The workflow looked like this:
High-level product vision – What does this app do for users?
Detailed requirements – What specific features and behaviors?
System design – How should the pieces fit together?
Task breakdown – Step-by-step implementation plan
Execution – AI builds while I provide context and feedback
And you know what? This felt natural to me. I’d been doing the first four steps for years. The only difference was that step 5 actually resulted in working code instead of developer estimates and sprint planning meetings.
My First App: A Tarot Reading Experience (With Some Questionable Design Choices)
For my first project, I decided to build something personal—a tarot reading app that combined traditional divination with Vietnamese spiritual elements. The concept was simple: users input their name, date of birth, and birth time, then get personalized tarot and I-Ching readings powered by Gemini AI.
Now, you might ask: “Why do users need to input their birth time?”
Honestly? Two months ago, I had no idea. I just made up that requirement because it felt mystical and important. Classic product manager move—adding features without really understanding why.
But here’s the thing: the AI didn’t judge my questionable product decisions. It just built what I asked for.
The Technical Stack (Or: How I Accidentally Chose the Right Tools)
I went with the simplest possible tech stack:
Python (Flask) for the backend
HTML/CSS/JavaScript for the frontend
Gemini API for the AI-powered readings
My home lab server for hosting
Why these choices? Because I literally didn’t know what else to use. Sometimes ignorance is bliss—I picked tools that were simple enough for a beginner but powerful enough to build something real.
The AI agent helped me understand each piece as we built:
“Flask is like a lightweight web server that handles requests”
“HTML structures your content, CSS makes it pretty, JavaScript makes it interactive”
“APIs are like asking another computer to do work for you”

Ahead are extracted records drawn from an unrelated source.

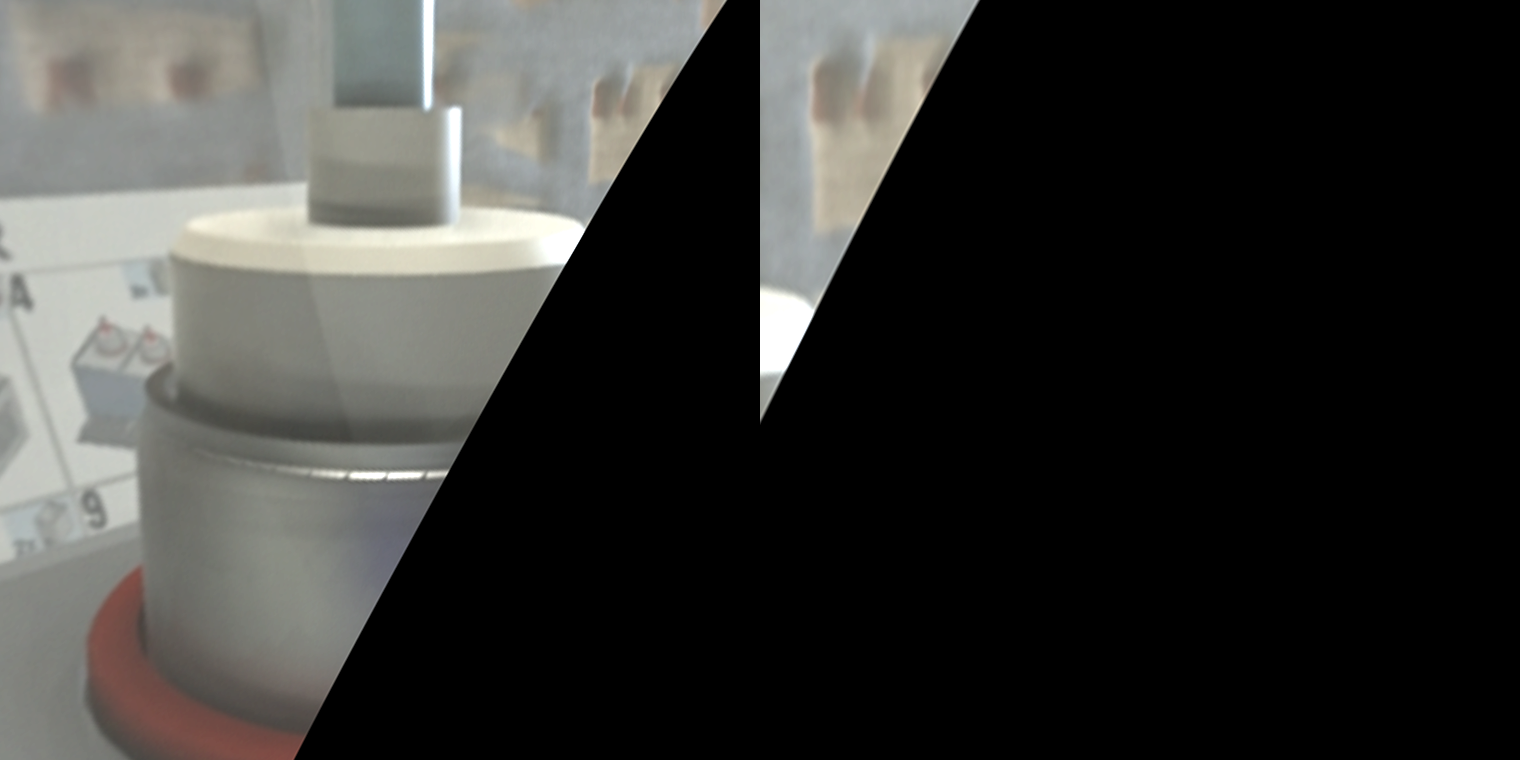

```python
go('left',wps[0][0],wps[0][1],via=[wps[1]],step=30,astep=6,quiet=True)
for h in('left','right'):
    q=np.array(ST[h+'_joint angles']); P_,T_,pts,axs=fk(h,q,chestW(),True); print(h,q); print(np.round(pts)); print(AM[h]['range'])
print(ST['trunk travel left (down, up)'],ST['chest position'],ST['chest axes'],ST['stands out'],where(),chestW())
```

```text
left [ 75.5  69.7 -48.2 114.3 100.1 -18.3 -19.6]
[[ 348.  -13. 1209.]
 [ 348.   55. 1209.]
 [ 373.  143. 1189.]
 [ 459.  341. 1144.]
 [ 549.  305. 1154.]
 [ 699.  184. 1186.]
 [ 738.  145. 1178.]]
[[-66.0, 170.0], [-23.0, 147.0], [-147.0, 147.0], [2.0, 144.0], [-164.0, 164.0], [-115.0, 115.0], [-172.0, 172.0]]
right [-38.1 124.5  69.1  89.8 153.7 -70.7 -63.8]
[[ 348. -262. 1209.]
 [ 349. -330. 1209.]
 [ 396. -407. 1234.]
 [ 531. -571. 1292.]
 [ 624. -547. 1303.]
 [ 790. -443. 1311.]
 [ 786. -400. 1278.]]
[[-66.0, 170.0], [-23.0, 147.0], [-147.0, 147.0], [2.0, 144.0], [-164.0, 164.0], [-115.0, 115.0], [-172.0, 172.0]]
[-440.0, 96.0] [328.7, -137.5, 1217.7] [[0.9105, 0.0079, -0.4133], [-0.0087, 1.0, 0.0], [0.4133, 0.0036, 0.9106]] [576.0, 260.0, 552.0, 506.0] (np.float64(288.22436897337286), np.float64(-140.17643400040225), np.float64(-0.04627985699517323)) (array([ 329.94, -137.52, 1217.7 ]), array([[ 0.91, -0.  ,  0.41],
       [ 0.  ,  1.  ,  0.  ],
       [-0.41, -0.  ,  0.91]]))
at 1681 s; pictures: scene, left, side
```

It was like having a patient tutor who could also write code.
PlantUML Diagram:
The Build Process: 4 Hours of Pure Magic (And Confusion)
Here’s how those 4 hours actually broke down:
Hour 1: Requirements and Planning
I spent the first hour writing out exactly what I wanted:
User inputs personal information
System generates personalized tarot reading
Clean, mystical interface design
Integration with AI for interpretations
Basic security to prevent API abuse
The AI agent asked clarifying questions that made me think deeper:
“What happens if the user doesn’t know their birth time?”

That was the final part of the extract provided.